Tel que son titre l’indique, le film est très bien établi dans sa temporalité, soignée, notamment par utilisation de la pellicule, propice au grain sur images, mais également par ses costumes, coiffures, et décors, capturés dans le Tréport, une station balnéaire ouvrière de Haute Normandie équivalant au Southend on Sea du roman, au sud de l’Angleterre, permettant dès lors d’ancrer l’histoire dans la réalité sociale de l’époque, elle qui se ressent énormément, notamment vis-à-vis des parents d’Alex, la maman étant interprétée par une Isabelle Nanty très touchante, elle qui souhaite que son fils fasse ce qui le rend heureux dans la vie, au contraire de son père, qui préfère qu’il se trouve rapidement un travail, au lieu d’aller au Lycée... Au contraire, David, orphelin de père, vit dans une magnifique demeure, avec un maman poule (Valeria Bruni Tedeschi), propriétaire d’une boutique très rentable, elle qui place beaucoup d’espoirs en l’amitié de son fils avec Alex. Le contraste est dès lors établi, et joue certainement aussi son rôle dans cette attirance mutuelle, eux qui ne dansent pourtant pas sur la même musique... Et en parlant d’elle, on ne saurait que profiter de celle que nous propose la bande-originale du film, de Bananarama ("Cruel Summer") à Jeanne Mas ("Toute Première Fois"), en passant par Move Music ("Star de la Pub"), ou encore le classique "Sailing" de Rob Stewart, de circonstance, qui accompagnera Alex tout au long de cet été, jusqu’à le conjurer le temps d’une danse absolument sublime (et encore, on pèse nos mots), où les larmes montent, sans qu’on ne puisse les retenir.
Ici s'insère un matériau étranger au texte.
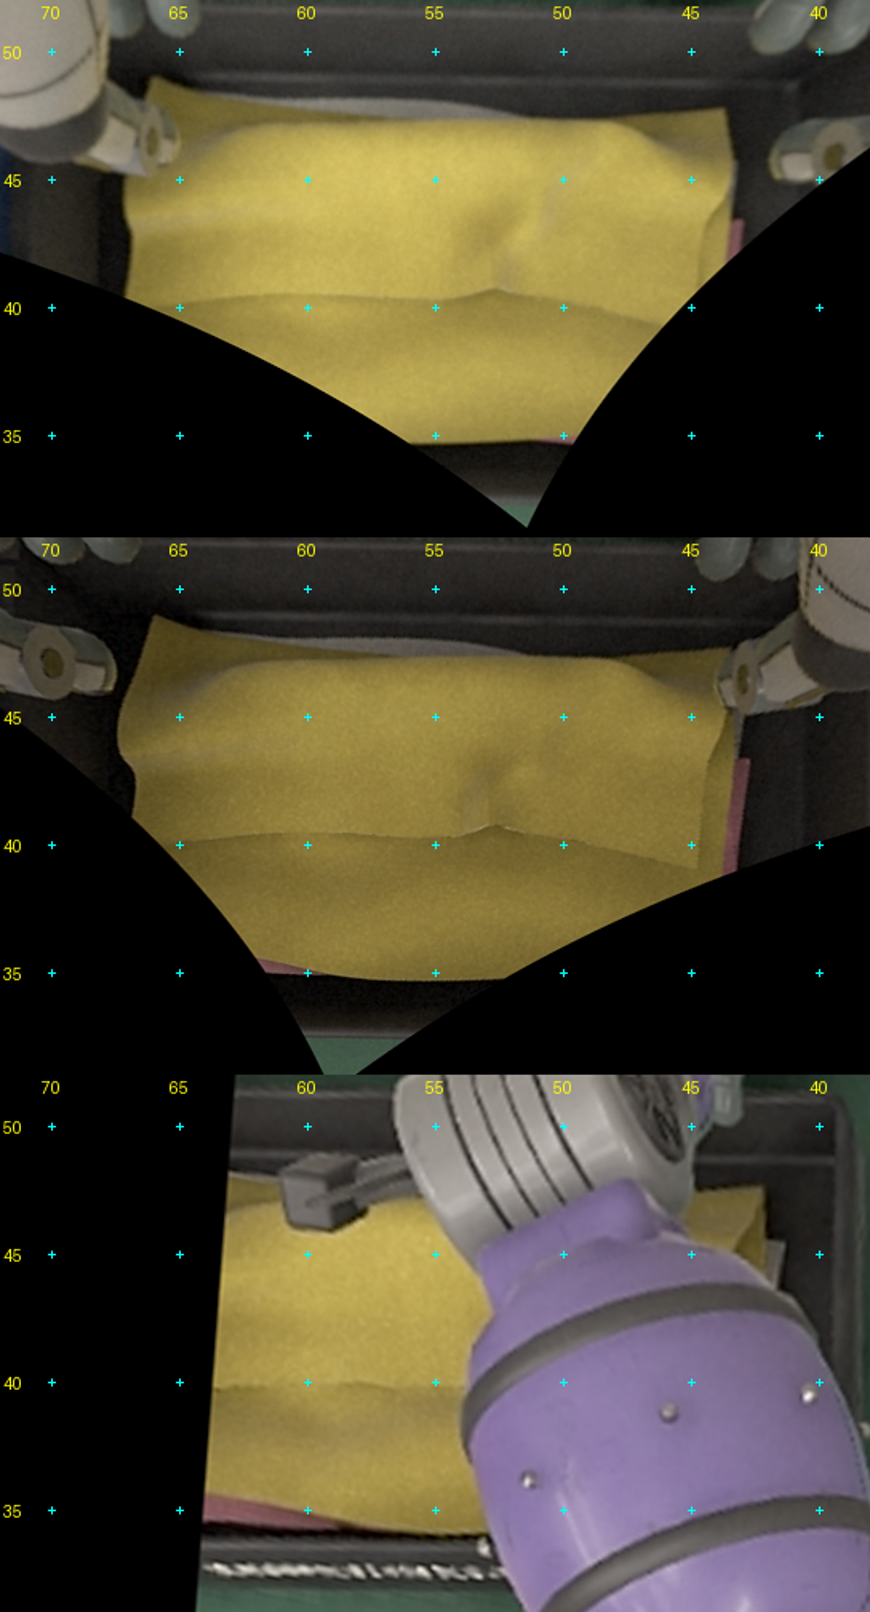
"La seule chose qui compte, c’est d’échapper, d’une manière ou d’une autre, à son histoire", dit Alex, en voix off, à la toute fin du film, tel que l’écrit Aidan Chambers, dans son roman. Même si le sens de cette phrase reste énigmatique, elle résume parfaitement l’esprit de liberté, de jeunesse éternelle, profondément humaine et finalement intergénérationnelle qui traverse le dix-neuvième film de François Ozon (et sans doute un peu tous les autres aussi), lui qui reste l’un des cinéastes français dont l’empreinte est indéniable, et les questionnements pertinemment perturbants, lequel est capable de mettre en images les émotions aussi extrêmes que des corps nus avec pudeur.
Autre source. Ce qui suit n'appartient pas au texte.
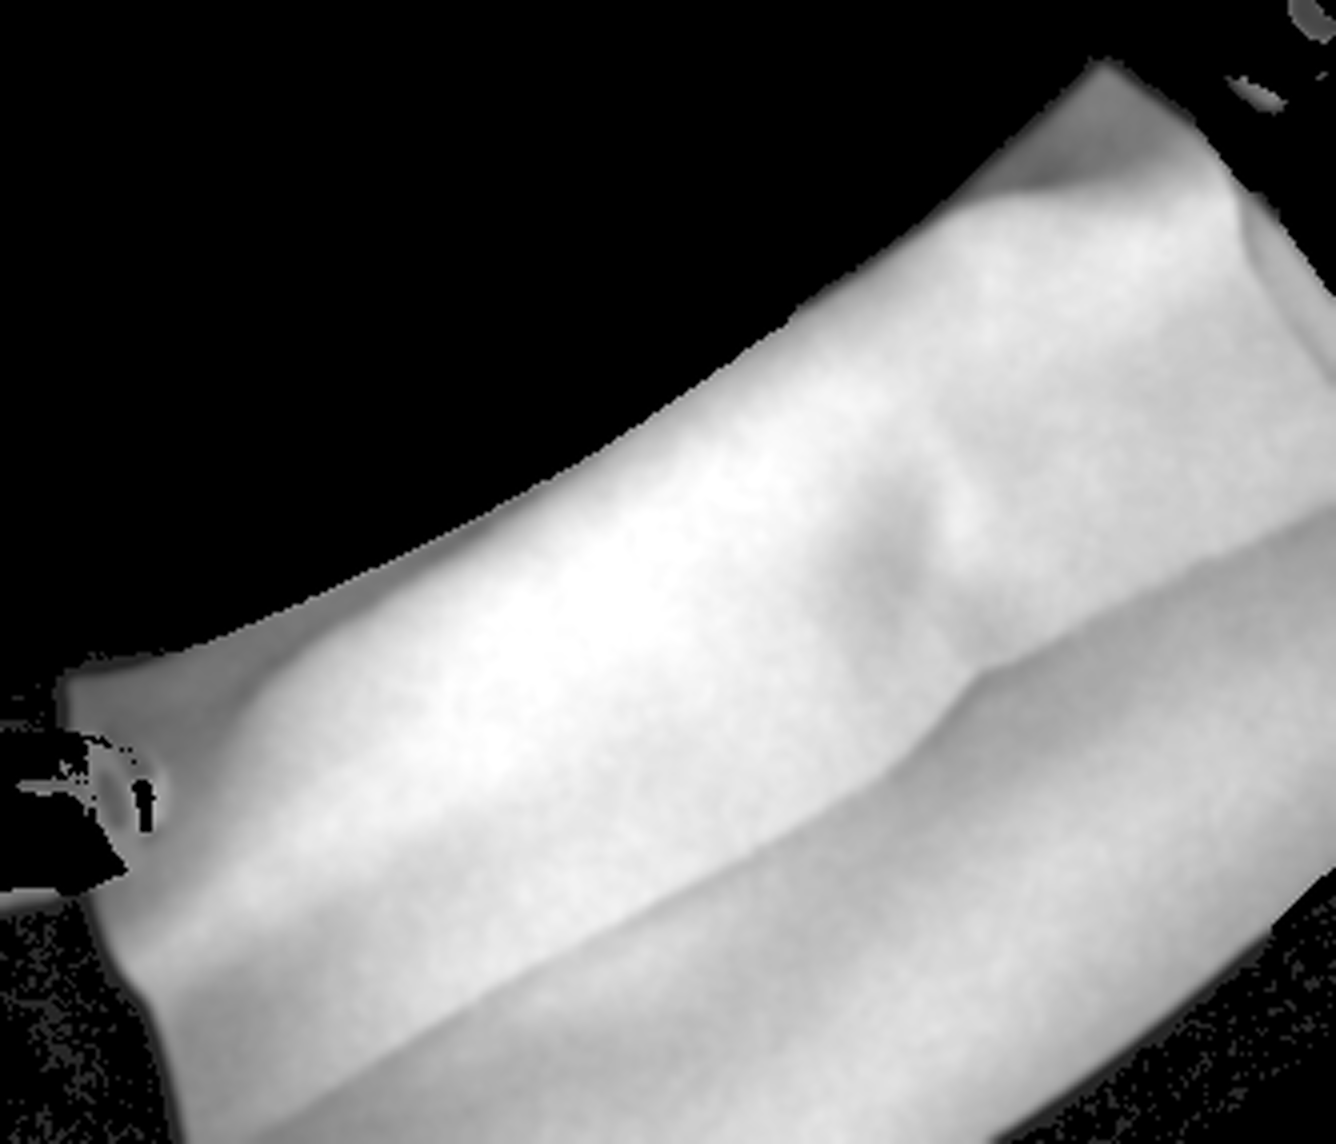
Bien que trente-cinq années séparent l’été narré et celui, particulier, que nous traversons, François Ozon nous rappelle, par cet "Été 85", que ce passé ne s’est jamais éloigné de notre cœur, lui qui nous permet de revivre, avec intérêts, des émotions enfuies, dont celles des amours adolescents, qu’ils soient uniques ou pluriels, lesquels font aussi de nous qui nous sommes devenus aujourd’hui.